Florida Agriculture Commissioner Nikki Fried is demanding that the state reverse its sudden decision to impose arbitrary THC and purchase limits on medical cannabis patients.

At the end of August, the state Department of Health (DOH) issued an emergency rule that prohibits all patients from purchasing more than 24,500 mg of THC over a 70-day period. The rule also blocks registered doctors from issuing “a physician certification for more than three 70-day supply limits of marijuana or more than six 35-day supply limits of marijuana in a form for smoking.” The existing regulations already impose a cap of 2.5 ounces of smokable bud for each 35-day period, so this further restricts the amount of medicine that patients can access at any given time.

Fried, who worked as a cannabis lobbyist before becoming the state’s director of agriculture, released a statement condemning the health department’s decision. “The rule change is unnecessary, its implementation poorly notified, and its impacts extremely harmful, with hundreds of thousands of patients in Florida no longer able to access their medicine in the quantities they need for effective treatment as determined by their doctors,” she said.

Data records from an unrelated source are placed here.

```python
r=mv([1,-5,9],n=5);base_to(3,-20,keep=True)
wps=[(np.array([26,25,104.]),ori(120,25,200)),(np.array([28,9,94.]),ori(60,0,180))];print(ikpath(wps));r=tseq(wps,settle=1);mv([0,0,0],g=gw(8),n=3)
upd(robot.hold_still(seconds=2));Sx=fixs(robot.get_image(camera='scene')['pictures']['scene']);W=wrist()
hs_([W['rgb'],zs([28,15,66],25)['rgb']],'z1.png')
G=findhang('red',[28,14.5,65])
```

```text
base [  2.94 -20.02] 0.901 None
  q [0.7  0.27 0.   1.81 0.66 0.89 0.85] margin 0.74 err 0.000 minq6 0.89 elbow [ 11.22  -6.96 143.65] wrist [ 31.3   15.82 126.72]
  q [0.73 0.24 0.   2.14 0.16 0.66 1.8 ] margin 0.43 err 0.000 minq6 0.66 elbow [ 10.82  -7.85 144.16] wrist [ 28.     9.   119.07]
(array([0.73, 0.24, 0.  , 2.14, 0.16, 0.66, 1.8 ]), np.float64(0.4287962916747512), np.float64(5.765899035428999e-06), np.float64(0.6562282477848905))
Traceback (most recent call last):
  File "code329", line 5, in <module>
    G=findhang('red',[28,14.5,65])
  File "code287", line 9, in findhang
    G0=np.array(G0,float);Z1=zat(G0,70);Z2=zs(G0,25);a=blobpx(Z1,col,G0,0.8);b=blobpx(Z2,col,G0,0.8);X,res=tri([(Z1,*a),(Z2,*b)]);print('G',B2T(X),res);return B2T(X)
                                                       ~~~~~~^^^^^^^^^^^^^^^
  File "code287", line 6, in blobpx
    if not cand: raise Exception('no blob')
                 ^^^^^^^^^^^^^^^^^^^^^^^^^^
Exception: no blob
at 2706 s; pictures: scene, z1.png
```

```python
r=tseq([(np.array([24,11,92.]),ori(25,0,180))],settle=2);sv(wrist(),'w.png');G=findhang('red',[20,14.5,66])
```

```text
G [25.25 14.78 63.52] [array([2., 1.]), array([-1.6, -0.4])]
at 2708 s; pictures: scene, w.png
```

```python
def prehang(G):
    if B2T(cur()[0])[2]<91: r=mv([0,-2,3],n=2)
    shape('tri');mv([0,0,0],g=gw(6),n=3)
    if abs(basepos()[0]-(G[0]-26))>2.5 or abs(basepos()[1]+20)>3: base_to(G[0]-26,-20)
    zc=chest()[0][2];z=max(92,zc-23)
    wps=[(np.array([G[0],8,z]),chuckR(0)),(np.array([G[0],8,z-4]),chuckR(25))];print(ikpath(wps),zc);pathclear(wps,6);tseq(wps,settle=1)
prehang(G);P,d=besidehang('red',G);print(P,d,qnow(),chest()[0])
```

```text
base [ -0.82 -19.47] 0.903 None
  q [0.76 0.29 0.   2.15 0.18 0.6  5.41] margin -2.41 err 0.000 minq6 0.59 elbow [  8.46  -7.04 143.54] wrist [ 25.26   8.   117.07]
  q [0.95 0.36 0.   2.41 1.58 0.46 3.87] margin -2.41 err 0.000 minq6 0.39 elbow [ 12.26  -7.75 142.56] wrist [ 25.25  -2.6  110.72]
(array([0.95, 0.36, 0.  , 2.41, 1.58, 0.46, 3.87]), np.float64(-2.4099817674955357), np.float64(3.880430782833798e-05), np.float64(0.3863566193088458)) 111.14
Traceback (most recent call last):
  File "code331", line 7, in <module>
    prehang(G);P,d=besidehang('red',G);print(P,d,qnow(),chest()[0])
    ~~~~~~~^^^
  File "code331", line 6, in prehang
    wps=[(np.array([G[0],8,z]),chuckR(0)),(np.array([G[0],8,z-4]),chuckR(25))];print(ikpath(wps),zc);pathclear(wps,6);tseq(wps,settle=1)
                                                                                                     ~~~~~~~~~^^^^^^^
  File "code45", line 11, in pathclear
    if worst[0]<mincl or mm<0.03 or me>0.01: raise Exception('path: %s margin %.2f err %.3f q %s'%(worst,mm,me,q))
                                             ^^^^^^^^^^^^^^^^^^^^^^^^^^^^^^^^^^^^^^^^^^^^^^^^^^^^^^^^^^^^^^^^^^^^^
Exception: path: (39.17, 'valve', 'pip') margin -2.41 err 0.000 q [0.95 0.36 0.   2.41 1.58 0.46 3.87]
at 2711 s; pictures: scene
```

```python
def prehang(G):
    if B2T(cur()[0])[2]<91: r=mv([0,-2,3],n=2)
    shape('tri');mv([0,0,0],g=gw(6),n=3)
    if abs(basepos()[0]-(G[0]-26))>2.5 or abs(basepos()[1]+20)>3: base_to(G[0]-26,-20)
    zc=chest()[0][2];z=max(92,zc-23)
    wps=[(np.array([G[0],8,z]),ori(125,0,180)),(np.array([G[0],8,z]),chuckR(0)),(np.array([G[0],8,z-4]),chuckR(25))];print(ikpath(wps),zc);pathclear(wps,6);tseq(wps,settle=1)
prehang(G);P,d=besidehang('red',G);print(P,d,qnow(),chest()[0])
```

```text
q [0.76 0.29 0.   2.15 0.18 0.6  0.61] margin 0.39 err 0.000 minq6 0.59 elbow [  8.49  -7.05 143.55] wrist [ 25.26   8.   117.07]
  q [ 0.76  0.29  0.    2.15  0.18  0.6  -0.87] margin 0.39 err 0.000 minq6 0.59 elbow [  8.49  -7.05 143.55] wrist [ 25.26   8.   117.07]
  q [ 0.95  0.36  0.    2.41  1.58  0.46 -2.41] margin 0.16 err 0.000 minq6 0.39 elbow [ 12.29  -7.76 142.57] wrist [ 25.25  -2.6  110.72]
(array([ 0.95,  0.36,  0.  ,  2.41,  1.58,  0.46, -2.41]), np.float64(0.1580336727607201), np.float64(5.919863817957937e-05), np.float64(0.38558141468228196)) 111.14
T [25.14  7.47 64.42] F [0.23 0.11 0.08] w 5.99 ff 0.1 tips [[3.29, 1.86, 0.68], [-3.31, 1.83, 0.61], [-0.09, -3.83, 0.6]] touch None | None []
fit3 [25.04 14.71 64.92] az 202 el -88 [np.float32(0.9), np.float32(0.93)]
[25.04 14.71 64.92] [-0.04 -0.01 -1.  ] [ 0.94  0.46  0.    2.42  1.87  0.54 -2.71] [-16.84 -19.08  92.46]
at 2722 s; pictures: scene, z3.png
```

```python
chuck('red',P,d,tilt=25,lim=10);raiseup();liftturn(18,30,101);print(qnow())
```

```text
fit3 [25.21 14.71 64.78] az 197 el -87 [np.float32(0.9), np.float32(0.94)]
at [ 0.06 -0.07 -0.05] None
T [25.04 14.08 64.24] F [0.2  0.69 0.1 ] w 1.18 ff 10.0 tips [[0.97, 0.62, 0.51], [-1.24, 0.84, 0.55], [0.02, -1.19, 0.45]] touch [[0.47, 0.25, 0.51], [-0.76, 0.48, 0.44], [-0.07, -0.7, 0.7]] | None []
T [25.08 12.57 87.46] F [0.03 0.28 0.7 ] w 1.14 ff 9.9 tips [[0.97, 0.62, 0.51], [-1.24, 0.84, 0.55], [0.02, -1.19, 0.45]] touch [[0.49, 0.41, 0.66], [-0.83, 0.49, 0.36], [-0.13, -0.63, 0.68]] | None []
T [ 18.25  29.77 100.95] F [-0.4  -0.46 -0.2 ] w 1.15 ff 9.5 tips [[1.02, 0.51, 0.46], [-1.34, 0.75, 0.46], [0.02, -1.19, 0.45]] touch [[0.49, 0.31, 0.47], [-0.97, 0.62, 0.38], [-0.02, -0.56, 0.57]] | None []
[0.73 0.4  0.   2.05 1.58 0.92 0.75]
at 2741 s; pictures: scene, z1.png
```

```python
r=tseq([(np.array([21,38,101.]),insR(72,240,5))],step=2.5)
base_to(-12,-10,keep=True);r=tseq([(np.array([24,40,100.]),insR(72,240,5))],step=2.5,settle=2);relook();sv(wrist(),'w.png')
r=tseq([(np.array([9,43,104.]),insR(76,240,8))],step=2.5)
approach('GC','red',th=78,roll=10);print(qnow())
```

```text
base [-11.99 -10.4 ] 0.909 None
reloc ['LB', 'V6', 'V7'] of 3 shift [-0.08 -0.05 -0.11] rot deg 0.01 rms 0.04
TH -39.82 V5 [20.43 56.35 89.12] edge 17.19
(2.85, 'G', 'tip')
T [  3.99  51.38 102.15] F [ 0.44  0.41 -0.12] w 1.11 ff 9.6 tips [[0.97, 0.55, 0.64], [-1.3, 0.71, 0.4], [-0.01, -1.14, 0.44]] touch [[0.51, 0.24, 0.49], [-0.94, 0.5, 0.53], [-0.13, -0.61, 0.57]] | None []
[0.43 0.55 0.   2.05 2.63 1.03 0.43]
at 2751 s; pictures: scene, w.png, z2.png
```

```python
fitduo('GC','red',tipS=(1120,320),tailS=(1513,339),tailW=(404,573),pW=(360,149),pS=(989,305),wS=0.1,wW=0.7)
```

Generally, the state health department announces major rule changes well in advance, allowing physicians and patients a chance to comment on the decision. In this case, the new rules went into effect three days after they were announced. At a recent press conference, Fried called this decision a deliberate “act of cruelty” specifically designed to block patients from offering their input, Florida Politics reports. “Instead of moving this program forward, [the DOH] have continued their assault on patient rights.”

Fried also wrote a letter to state Surgeon General Joseph Ladapo arguing that “unveiling a rule cutting the allowable preparations and extracts dosages by 69.4 percent with less than three days’ notice is not just thoughtless, it’s irresponsible. It has caused chaos, confusion, and rightful panic among patients and providers.” 

These limits override “the professional judgment of doctors and [endanger] the health of patients,” she continued. “Many patients require the ability to purchase a higher dosage in multiple forms in order to test combinations and find the best balance to treat their particular condition in consultation with their doctor. The state has no business inserting itself into nuanced decisions being made between patients and their health care providers.”

The commissioner pointed out that local politicians have already made dozens of attempts to impose “arbitrary and harmful caps within the state’s medical cannabis program, which failed miserably because it is not in the interest of protecting patients’ health.” Lawmakers originally amended the state’s voter-approved medical marijuana law to ban smokable flower, but a state court eventually ruled that the ban was unconstitutional. Other legislative attempts to impose arbitrary caps and restrictions have failed, so the state DOH stepped up with its own plan to enforce illogical limits.

Not only will these new patient caps block patients’ access to their medicine, they are likely to seriously damage the health of Florida’s medical marijuana industry as a whole. In 2020, the first full year that smokable flower was available, the Sunshine State sold $1.2 billion worth of weed – making it the fourth-largest legal weed market in the entire US. This July, legal dispensaries moved nearly $200 million worth of medicine, outselling every adult-use state except California and Michigan.